以上、パネル表面のガラスが割れる主な原因を書きましたが、多くのオーナー様の反応は、あまり深刻に受け止めない方が多いように感じています。
出来るだけ「修繕費用をかけたくない」気持ちは分かりますが、故障が見つかれば早期修繕をして頂きたいと願います。何故なら・・・、
①太陽光発電システムの配線は、「直列接続」になっている
理科の授業で習いましたよね?乾電池を直列に繋いで豆電球を点灯させる実験です。
乾電池の1つが切れたら豆電球は点灯しなくなります。
太陽光発電システムにおいても、1枚のパネルに異常が出ると他のパネルにも影響を与えて被害が拡大し、やがてシステム全体にダメージを与えます。
②漏電による感電の恐れ
産業用の太陽光発電システムになると「高電圧」の電気を取り扱っています。
パネル表面のガラスが割れると、そこから雨水が入りショートを起こし、漏電の危険性が高まります。メンテナンス作業員の感電事故に繋がる可能性が出てきます。
③パワコン強制停止・パワコン故障のトリガーになる
「直列接続」のため、1枚のパネル故障でも他のパネルや接続箱などに連鎖して劣化が拡大し、やがてシステム全体の電圧不良が発生します。結果、電圧不安定となりそれを検知したパワコンが(システムを守るために)自動強制停止をするのです。

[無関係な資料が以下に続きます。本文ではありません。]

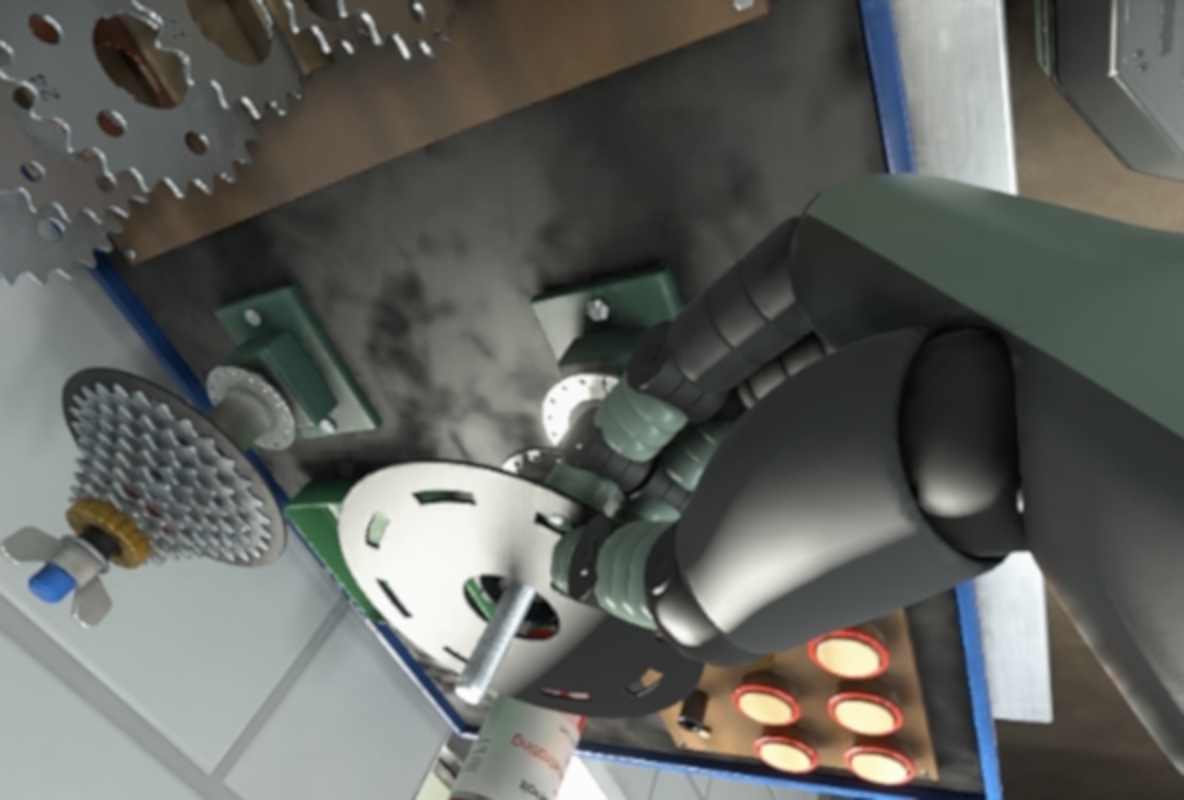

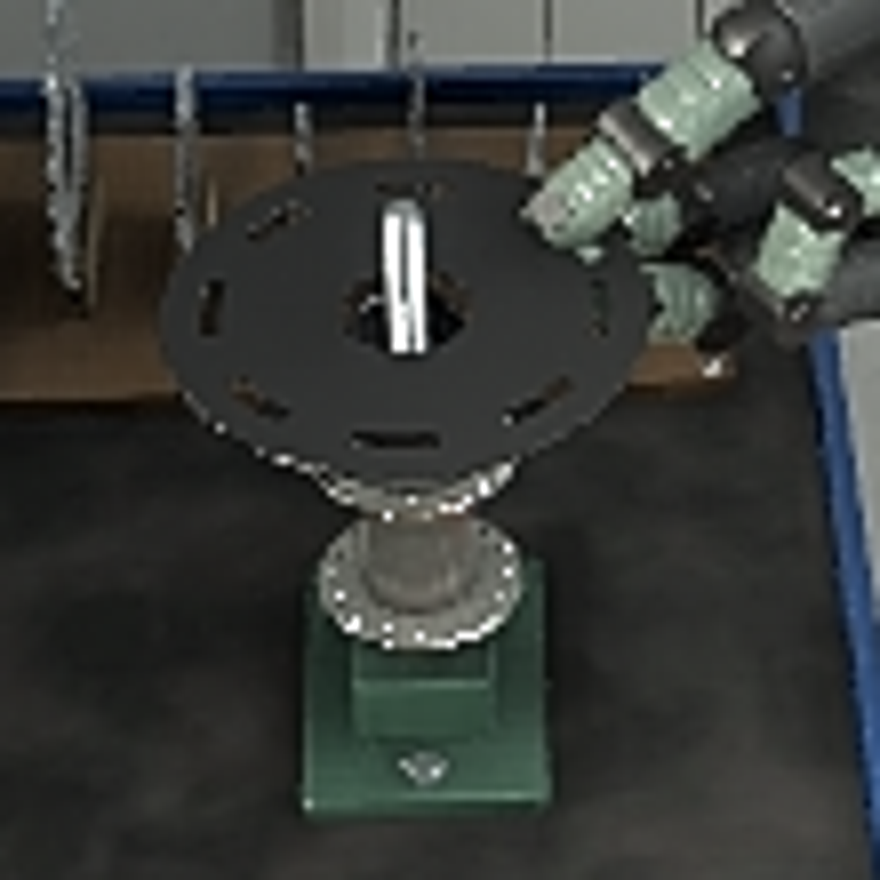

どのような装置も「強制的に電源のオン・オフを繰り返すと」やがて故障します。
つまり、パネル1枚の故障がトリガー(引き金)となり、システム全体を停止に追い込むことになります。パネル1枚おおよそ1万円前後ですが、その修繕を後回しにすることで数十万円の被害に拡大させてしまう恐れがあります。
被害損失や発電ロス損失を最小限にする為の「定期点検」です。
「早期発見・早期修繕」が適正運用の基本です。